Netcare admitted 18 189 Covid-19 patients in that first half, 27% more than in the second half ended on 30 September. It also treated over 12 000 or 29% less Covid-19 patients overall.

"Each successive wave has proven to be more severe than the preceding wave, as evidenced by the number of Covid-19 admissions during H2 2021 exceeding those of H1 2021, which in turn exceeded those of H2 2020," wrote Netcare in the trading update.

The company said in July 2021, it experienced the highest level of Covid-19 patient admissions since the start of the pandemic, especially in Gauteng.

Learning more about Covid-19 and accommodating non-Covid-19 activity

But Netcare said the longer it has had to deal with the virus, the more it learns how to handle these cases. As a result, the length of the hospital stay of Covid-19 patients is now reducing.

So, even though there was a substantial increase in Covid-19 admissions during the third wave, the group could reserve only 52% of beds for Covid-19 patients. At the peak of the first wave, Netcare allocated 80% of its beds to Covid-19 patients.

And things are slowly going back to some level of normalcy.
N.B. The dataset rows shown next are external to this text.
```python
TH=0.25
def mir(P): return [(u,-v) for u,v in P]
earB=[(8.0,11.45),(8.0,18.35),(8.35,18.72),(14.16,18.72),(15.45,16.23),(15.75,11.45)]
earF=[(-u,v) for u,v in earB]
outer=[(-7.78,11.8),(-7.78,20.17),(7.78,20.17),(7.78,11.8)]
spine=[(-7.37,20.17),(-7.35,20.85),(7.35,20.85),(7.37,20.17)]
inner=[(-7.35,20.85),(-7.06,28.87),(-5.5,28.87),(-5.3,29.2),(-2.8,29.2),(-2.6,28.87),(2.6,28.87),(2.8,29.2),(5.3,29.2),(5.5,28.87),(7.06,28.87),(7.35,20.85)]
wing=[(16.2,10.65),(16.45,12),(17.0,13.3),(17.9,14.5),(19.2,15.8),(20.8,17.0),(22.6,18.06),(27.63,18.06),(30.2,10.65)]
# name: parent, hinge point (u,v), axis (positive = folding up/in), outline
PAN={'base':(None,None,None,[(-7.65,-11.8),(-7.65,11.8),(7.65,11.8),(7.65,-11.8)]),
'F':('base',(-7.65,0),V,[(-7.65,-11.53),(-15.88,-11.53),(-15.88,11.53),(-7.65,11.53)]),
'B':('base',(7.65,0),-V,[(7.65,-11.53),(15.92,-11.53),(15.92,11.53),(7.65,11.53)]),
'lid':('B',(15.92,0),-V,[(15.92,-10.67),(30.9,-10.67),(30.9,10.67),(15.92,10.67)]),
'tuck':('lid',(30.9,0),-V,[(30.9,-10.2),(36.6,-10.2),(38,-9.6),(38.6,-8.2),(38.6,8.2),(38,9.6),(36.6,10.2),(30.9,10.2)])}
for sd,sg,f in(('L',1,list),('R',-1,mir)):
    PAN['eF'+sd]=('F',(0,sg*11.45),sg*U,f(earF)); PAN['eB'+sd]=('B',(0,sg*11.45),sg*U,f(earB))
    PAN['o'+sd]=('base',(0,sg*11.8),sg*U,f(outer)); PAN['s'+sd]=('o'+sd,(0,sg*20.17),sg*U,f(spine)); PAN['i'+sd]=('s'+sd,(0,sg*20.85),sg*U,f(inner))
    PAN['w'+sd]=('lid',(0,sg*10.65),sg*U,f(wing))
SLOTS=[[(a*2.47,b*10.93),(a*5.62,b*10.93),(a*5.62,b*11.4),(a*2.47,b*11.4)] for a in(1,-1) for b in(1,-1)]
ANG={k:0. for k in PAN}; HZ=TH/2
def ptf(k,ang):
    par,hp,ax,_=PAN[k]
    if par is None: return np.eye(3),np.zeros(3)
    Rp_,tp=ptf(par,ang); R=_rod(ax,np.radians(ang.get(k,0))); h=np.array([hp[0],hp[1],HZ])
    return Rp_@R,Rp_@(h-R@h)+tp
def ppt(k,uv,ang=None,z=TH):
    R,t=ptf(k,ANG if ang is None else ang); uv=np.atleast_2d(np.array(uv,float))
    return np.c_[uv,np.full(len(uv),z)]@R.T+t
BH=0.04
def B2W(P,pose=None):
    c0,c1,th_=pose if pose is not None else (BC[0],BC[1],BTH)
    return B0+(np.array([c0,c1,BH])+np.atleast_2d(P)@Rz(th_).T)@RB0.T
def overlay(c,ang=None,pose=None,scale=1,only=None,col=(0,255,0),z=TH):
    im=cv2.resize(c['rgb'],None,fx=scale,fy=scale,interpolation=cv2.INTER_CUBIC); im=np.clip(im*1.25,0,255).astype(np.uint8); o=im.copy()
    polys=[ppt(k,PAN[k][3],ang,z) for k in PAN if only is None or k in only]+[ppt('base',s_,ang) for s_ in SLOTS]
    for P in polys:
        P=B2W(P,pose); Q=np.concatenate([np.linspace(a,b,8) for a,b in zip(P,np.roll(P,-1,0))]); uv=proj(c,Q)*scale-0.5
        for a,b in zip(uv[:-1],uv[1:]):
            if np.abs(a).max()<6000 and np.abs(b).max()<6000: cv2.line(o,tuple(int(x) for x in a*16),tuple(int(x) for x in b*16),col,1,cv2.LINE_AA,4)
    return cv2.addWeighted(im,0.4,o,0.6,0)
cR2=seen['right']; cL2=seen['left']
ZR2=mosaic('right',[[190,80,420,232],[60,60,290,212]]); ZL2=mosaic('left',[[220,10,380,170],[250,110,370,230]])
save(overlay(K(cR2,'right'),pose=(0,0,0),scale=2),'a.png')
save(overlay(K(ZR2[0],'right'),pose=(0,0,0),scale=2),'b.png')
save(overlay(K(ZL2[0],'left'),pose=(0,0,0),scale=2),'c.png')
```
The group said it experienced a "gradual return" of non-Covid-19 activity in October. The company said acute hospital occupancies improved to 58% in the six months to end-September compared to 53.8% in the first half of 2021 and 42.8% in the second half of 2020.

In the past, it had to temporarily suspend elective surgeries across its network of hospitals during the different waves of infections. It wasn't taking any of those patients from mid-December 2020 to mid- February 2021 and again from mid-June 2021 until mid-August 2021.

Netcare said that because of the short recovery periods between Covid-19 waves, it is taking longer for its revenue and profit to recover to pre-Covid-19 levels. Although its revenue for the year ended on 30 September is expected to increase by between 11% and 12%, the group has to foot a new bill for Covid-19 related costs such as personal protection equipment, which is eating away at its profit margins.